Quand Corabi entre en scène, tout s’éclaire immédiatement. Et surtout, il y a cette voix. Toujours intacte. Grave, chaleureuse, légèrement éraillée, capable de caresser comme de mordre. Dès « New Day », titre d’ouverture du nouvel album, le ton est donné : un rock classique, décontracté, presque sudiste, qui coule tout seul.

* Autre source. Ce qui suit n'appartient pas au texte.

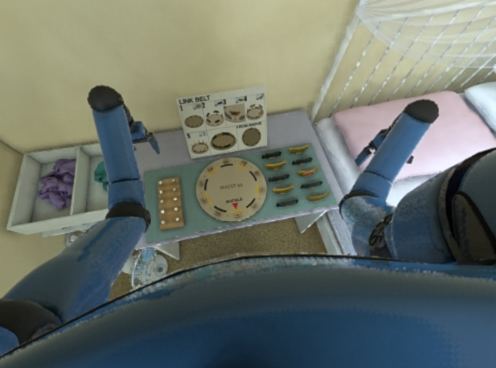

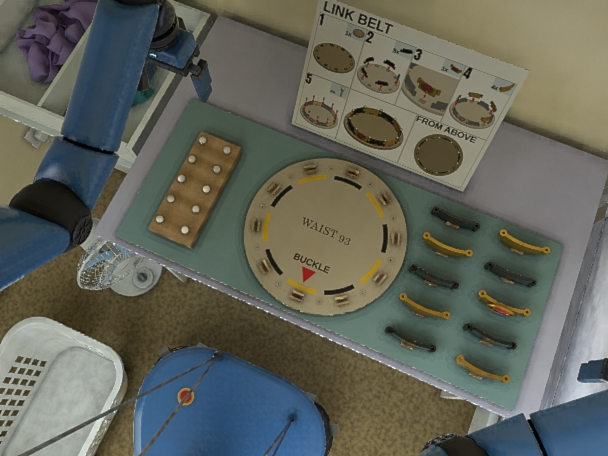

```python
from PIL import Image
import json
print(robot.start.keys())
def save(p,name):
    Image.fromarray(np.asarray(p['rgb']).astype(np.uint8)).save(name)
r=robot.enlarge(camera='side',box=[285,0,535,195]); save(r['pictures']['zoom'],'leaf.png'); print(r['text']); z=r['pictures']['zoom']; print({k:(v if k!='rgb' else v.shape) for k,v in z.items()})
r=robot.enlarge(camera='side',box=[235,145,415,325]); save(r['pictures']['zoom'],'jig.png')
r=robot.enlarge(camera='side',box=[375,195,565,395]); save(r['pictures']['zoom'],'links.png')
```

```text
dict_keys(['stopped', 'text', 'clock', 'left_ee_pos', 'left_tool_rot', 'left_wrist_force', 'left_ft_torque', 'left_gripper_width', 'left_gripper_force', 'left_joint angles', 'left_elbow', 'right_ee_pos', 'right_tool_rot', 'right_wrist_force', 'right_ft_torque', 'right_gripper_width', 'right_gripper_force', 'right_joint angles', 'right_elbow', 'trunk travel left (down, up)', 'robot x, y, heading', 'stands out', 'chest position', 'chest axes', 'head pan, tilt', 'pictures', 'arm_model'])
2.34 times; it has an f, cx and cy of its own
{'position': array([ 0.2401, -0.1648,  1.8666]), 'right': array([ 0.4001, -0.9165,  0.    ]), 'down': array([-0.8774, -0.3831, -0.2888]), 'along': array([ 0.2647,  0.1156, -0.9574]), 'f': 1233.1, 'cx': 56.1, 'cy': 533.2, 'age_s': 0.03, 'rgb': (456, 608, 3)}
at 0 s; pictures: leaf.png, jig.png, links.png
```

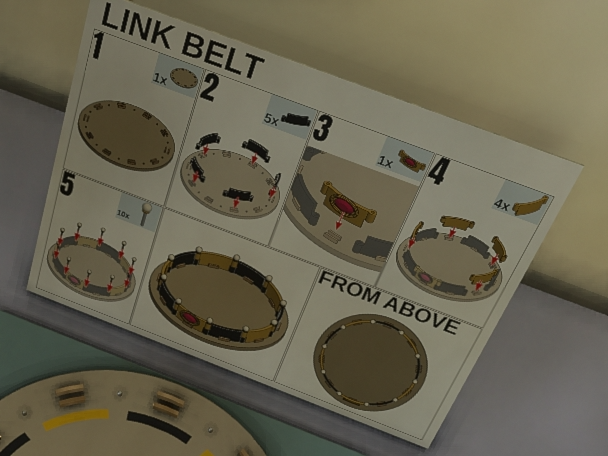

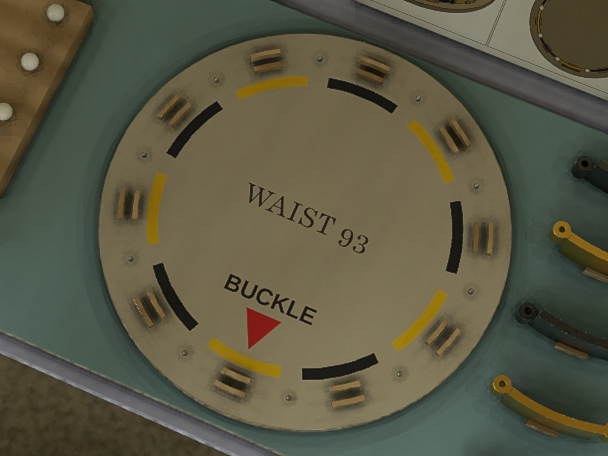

Pas de démonstration inutile, juste des chansons solides, jouées avec classe.

Le groupe respire la complicité. Les harmonies vocales s’empilent naturellement, les solos s’échangent avec élégance, et l’ensemble dégage ce plaisir simple de musiciens heureux d’être là. Les nouveaux titres dominent la setlist, mais quelques clins d’œil aux fidèles viennent pimenter le tout : « I’m Gonna Ride » file droit, dédié aux bikers tandis que « Do Your Own Thing » groove sans forcer.

Le concert avance comme un road movie, alternant émotion et sueur. La sensibilité de Union sur « Love (I Don’t Need It Anymore) » croise une version musclée de « Hooligans Holiday » qui transforme la salle en chœur géant. « Midnight Moses » ramène le groove, et le récent « When I Was Young » injecte une dose bienvenue de nostalgie dans ce cocktail très rock.

Le point culminant arrive avec « Man In The Moon », le morceau qui a tout déclenché à l’époque de The Scream. D’abord seul à l’acoustique, Corabi installe le silence, puis le groupe déboule et fait exploser le titre en power ballade grand format. Frissons garantis. Plus qu’un rappel, un moment de communion.

Au final, pas d’esbroufe ni d’artifice. Juste des musiciens chevronnés, des chansons bien écrites et une sincérité devenue rare. Une soirée à l’ancienne, généreuse et organique, qui rappelle que le rock, le vrai, tient parfois à peu de choses : une voix, quelques accords, et des musiciens capables de tout embraser.

Et si le nouvel album est à l’image de ce concert, il mérite clairement qu’on y tende l’oreille.